The general architecture of openwakeword is also reflected in to the code. Each class is one of the stages, and runs one model:

  • Class: Melspectrogram -> Runs melspectrogram stage

  • Class: Embedding -> Runs embedding stage

  • Class: WakeWord -> Runs classifier stage

Yes, it is that simple! the Lowwi class itself contains some glue logic that controls the pipeline and calls the right callback functions when classifier model detects wakeword.

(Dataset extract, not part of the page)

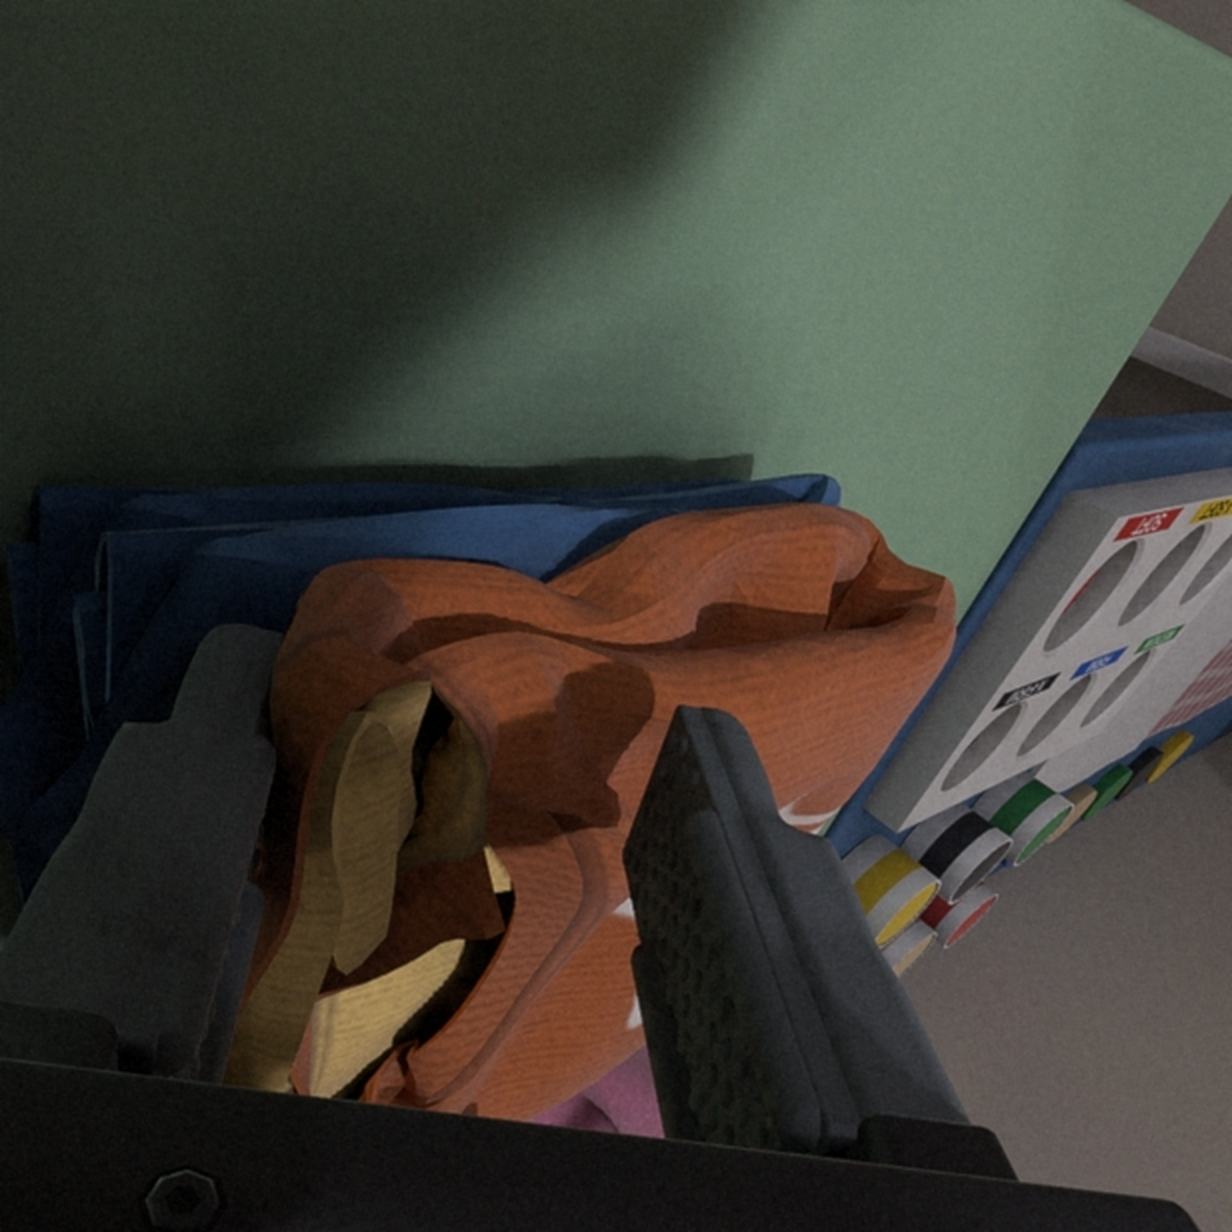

For example see the Lowwi->Run function:

void Lowwi::run(const std::vector<float> &audio_samples)
{
    if(audio_samples.empty()) {
       return; /* No samples */
    }

    _mel_samples = _mel->convert(std::ref(audio_samples));
    _feature_samples = _emb->convert(std::ref(_mel_samples));
    /* Loop through the classifier models */
    for (auto &ww : _wakewords) {
        wakeword_result res = ww.ww_inst->detect(_feature_samples);
        /* Check if wakeword is triggered */
        if(res.detected) {
            /* 
             * Wakeword triggered!
             * Construct context variable
             * with the triggered wakeword phrase & confidence factor 
             */
            Lowwi_ctx_t cb = {ww.properties.phrase, res.confidence};
            /* Run callback function */
            ww.properties.cbfunc(cb, ww.properties.cb_arg);
        }
    }
    /* Clear all processed Melspectrogram & feature samples */
    _mel_samples.resize(0);
    _feature_samples.resize(0);
}   

It just runs the steps followed by looping through all registered classifier models. When a wakeword is detected (res.detected) it runs the callback function(ww.properties.cbfunc()).

Design decisions

Design decisions that were made (some might change!):

  • Everything was designed single threaded (as the biggest c++ alternative of this library, used so much threading it slowed down the code drastically). Although for small amount of wakewords < 10 it is faster, over > 10 it might be slower or as fast.

  • ONNX is used instead of liteRT, even though both are supported by openwakeword project. ONNX has been proven to be faster for this model. The only thing it might hinder is using the Coral edge tpu which is liteRT only.